Why #3: Why does impaired inhibitory control lead to spiralling rather than just distraction?
Poor working memory means the brain cannot hold onto a reassuring thought long enough to use it.
Working through a difficult emotion is not a single step. It requires holding multiple pieces of information at the same time. The worrying thought. The context around it. The counter-argument. The reassurance that things will probably be fine.
Most brains can juggle those pieces. The ADHD brain struggles to. Working memory, the mental workspace where thoughts are held and processed, is impaired. So while the anxious thought runs freely, the calming counter-thought, the "this is going to be okay", gets dropped.
The worry stays. The reassurance doesn't. And without anything to counterbalance it, the spiral deepens.
Which raises something important. Why does the emotional thought run so much harder than the rational one?
Why #4: Why does the emotional thought always win?
Emotional dysregulation is a core feature of ADHD, not a side effect of it.
The ADHD brain reacts to emotional triggers faster and more intensely than a neurotypical brain. A small worry lands harder. A passing criticism stings longer. A moment of uncertainty escalates more quickly. Not because of weakness or sensitivity, but because the emotional response fires before the rational brain has time to catch up.
Research increasingly recognises emotional dysregulation not as an occasional complication of ADHD but as one of its defining characteristics. The emotional accelerator is always slightly over-sensitive. The rational brake is always slightly slow.
Put those two things together and a small thought can become a large spiral before anything has had the chance to intervene.
But why is the rational brake so slow? What is actually happening in the brain?
Why #5: Why is the rational brake always slow?
The prefrontal cortex, the part of the brain responsible for rational thought, impulse control, and emotional regulation, is the exact part of the brain that ADHD affects most.

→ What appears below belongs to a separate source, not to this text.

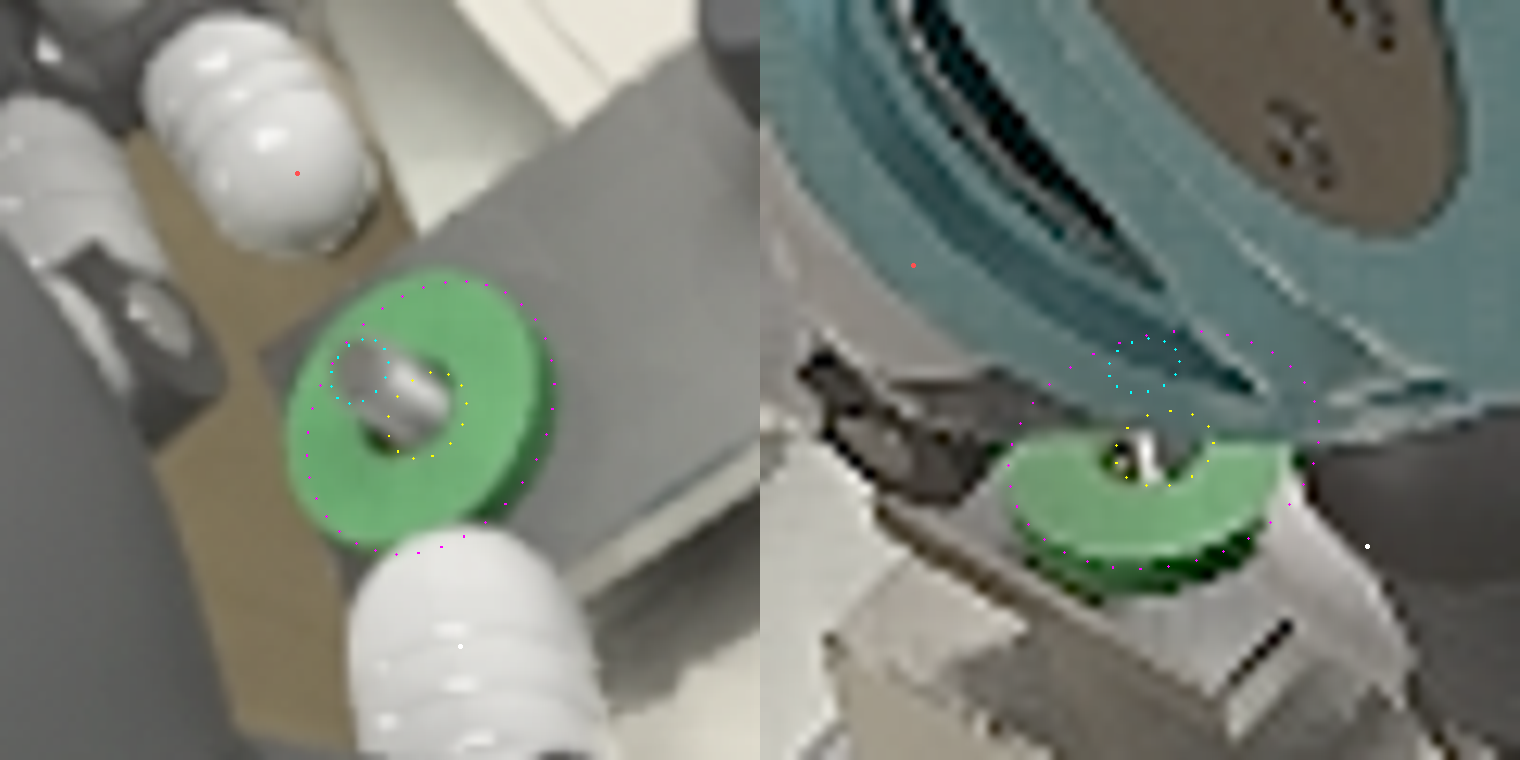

This is the root of it. The prefrontal cortex is supposed to act as the regulator. It assesses emotional responses, applies context, holds reassuring information in place, and signals when a thought has gone far enough. It is, in effect, the off switch.
In the ADHD brain, that system functions differently. The prefrontal cortex is slower to activate, less consistent in its regulation, and less able to override the emotional response firing beneath it. The part of the brain that should stop the spiral is the same part of the brain that ADHD impairs most directly.
The spiral isn't overthinking. It isn't anxiety, though the two often travel together. It is a neurological loop with a structurally weakened off switch. The brain is not broken. It is wired differently, in a way that makes certain loops very hard to escape.
Understanding that distinction matters more than it might seem.
In Summary
The ADHD brain spirals because the system designed to interrupt runaway thoughts, hold reassuring context in place, and regulate emotional responses, is the same system that ADHD impairs most directly.
The root cause is prefrontal cortex dysfunction. Not overthinking. Not weakness. Not a failure to just calm down. A neurological difference that makes the brain's own off switch unreliable, leaving emotional thoughts to run further and harder than they should.
For anyone who has spent years wondering why their brain won't just stop, this is the answer. The loop was never a choice. The off switch was always the problem.
And knowing that, it turns out, makes quite a lot of other things start to make sense too.
Have a great week, thank you for reading and remember to stay curious and ask lots of questions this week.